The Supreme Court has given a landmark ruling that a woman should not be bound by an agreement to settle her personal injury claim.

Joanne Dunhill had settled her case for £12,500 after she suffered a severe head injury in a collision in Sheffield with a motorcycle in 1999. The claim was settled in January 2003 without the insurer for the motorcyclist, NIG, admitting liability.

But after Dunhill approached a new claimant firm, Manchester practice Potter Rees, she was able to argue in the High Court she did not have mental capacity at the time of the settlement. Her lawyers argue she is due significantly greater levels of compensation.

The motorcyclist, named as Mr Burgin, appealed to the Supreme Court, but in a judgment issued last week the court dismissed the appeal as Dunhill, now 53, ‘lacked the capacity to commence and conduct proceedings arising out of her claim’.

Accordingly, the Supreme Court said, a litigation friend should have been appointed to protect her position and ensure proper instructions were given for a full investigation and, importantly, to give the court an opportunity to approve any settlement reached.

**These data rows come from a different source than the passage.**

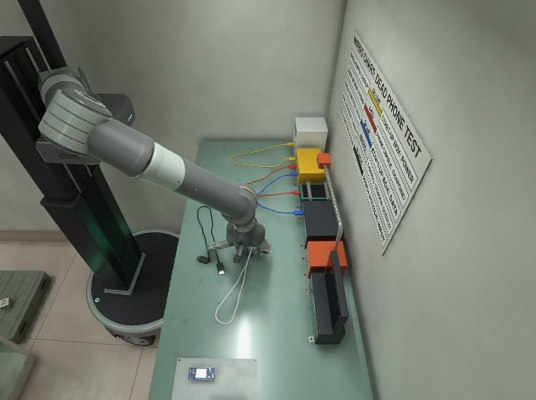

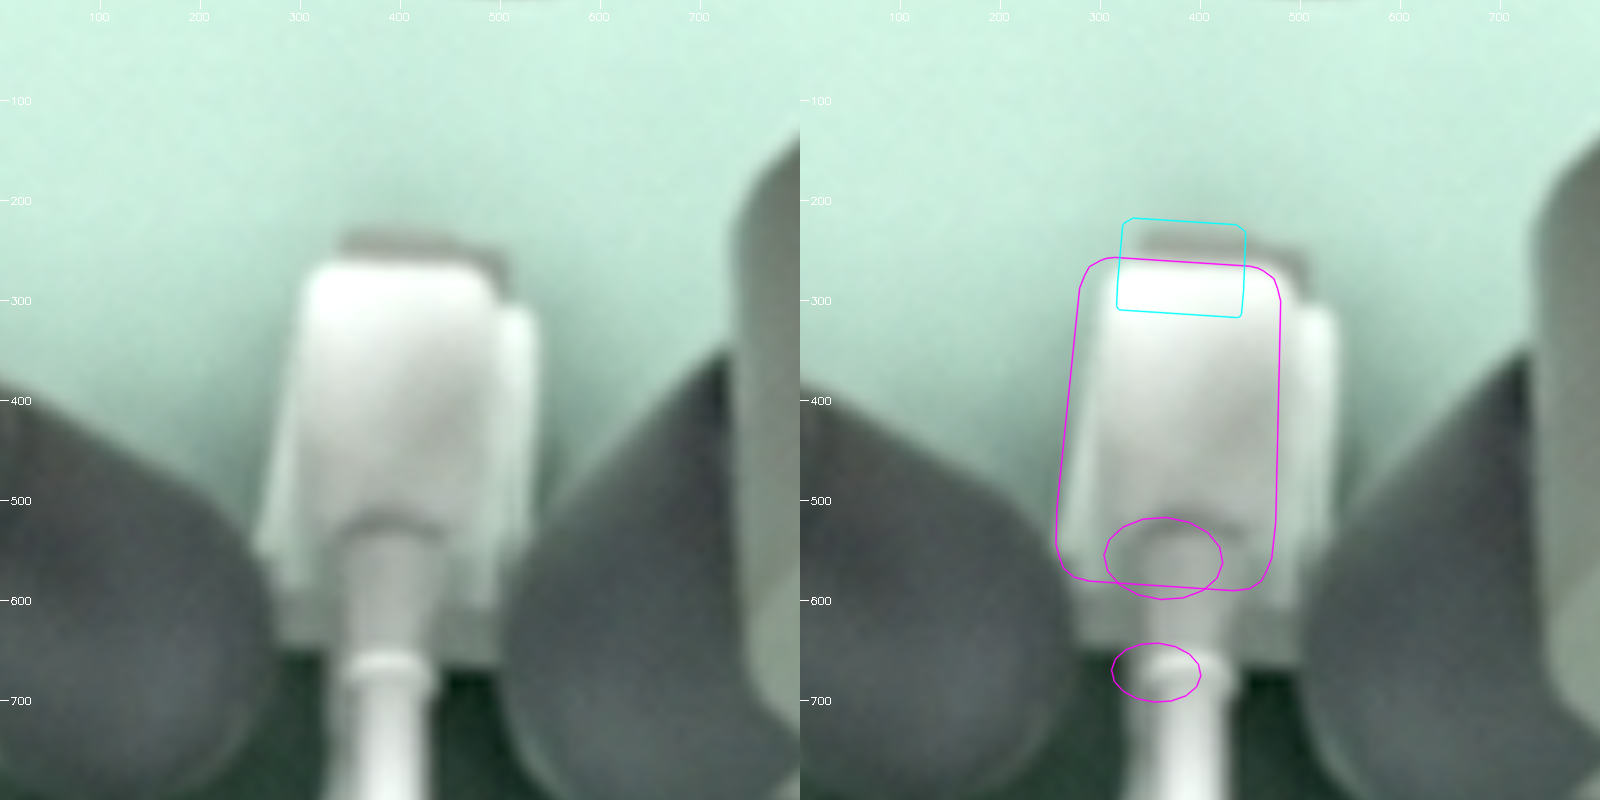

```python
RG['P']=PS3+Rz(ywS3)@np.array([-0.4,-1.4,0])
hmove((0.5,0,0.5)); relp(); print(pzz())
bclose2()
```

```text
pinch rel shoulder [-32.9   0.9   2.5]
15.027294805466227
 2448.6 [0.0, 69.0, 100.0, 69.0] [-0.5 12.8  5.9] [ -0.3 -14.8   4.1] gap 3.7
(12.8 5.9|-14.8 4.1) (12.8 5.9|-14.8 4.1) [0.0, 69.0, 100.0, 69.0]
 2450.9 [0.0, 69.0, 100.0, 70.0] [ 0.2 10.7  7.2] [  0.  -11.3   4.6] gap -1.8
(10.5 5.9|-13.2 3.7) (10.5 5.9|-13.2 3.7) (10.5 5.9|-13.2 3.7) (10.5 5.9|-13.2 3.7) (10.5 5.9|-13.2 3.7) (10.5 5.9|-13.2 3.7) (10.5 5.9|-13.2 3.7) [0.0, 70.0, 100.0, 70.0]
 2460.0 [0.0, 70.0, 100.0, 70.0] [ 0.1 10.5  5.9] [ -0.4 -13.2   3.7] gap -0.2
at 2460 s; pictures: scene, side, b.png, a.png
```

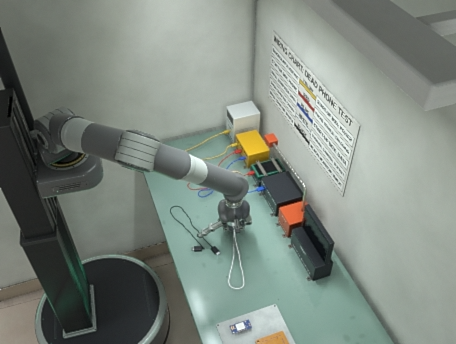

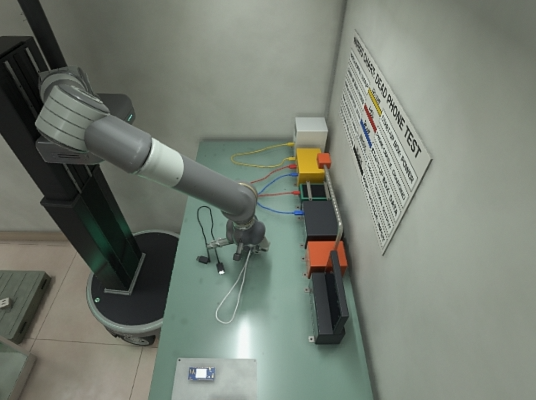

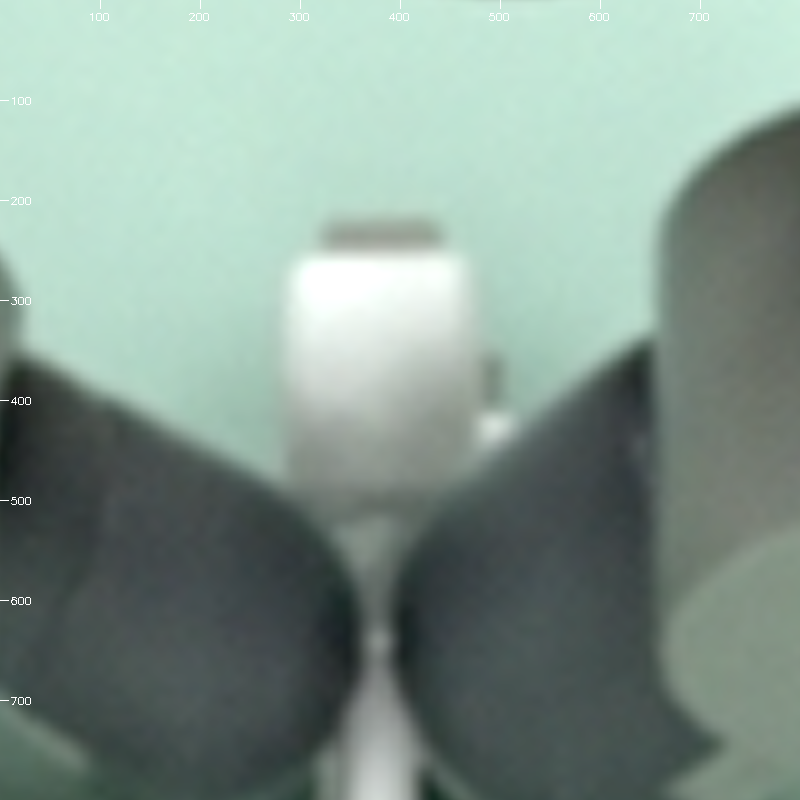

In this case no settlement should have been approved by the court, the Supreme Court concluded.

In her summary, Lady Hale (pictured) said although there was a need for finality in litigation and it was difficult to re-open cases, the underlying policy was that children and protected parties ‘require and deserve protection, not only from themselves but also from their legal advisers’.

Accordingly, she ruled that the consent order be set aside and the case go for trial.

Burgin’s insurers had claimed that since neither they nor their solicitors were aware of the nature and severity of Dunhill’s mental condition, it would not be fair to set the earlier agreement aside. The decision is now expected to have significant implications for accident claims brought on behalf of those with brain injuries.

Alison Hartley, of Potter Rees, said the Supreme Court ruling will bring comfort to others who find themselves in a similarly disadvantaged position.

‘Vulnerable individuals who lack the mental capacity to conduct claims require and deserve protection not only from their own lack of insight but also from the significantly life limiting consequences of poor legal advice. 

‘This judgment demonstrates the law exists to protect both represented and unrepresented claimants. 

‘In cases of inadequate legal advice, it avoids the clear disadvantages of pursuing separate proceedings against those responsible for giving that poor advice and, in all cases, it ensures that those who caused the damage in the first place are the ones who are made to pay.’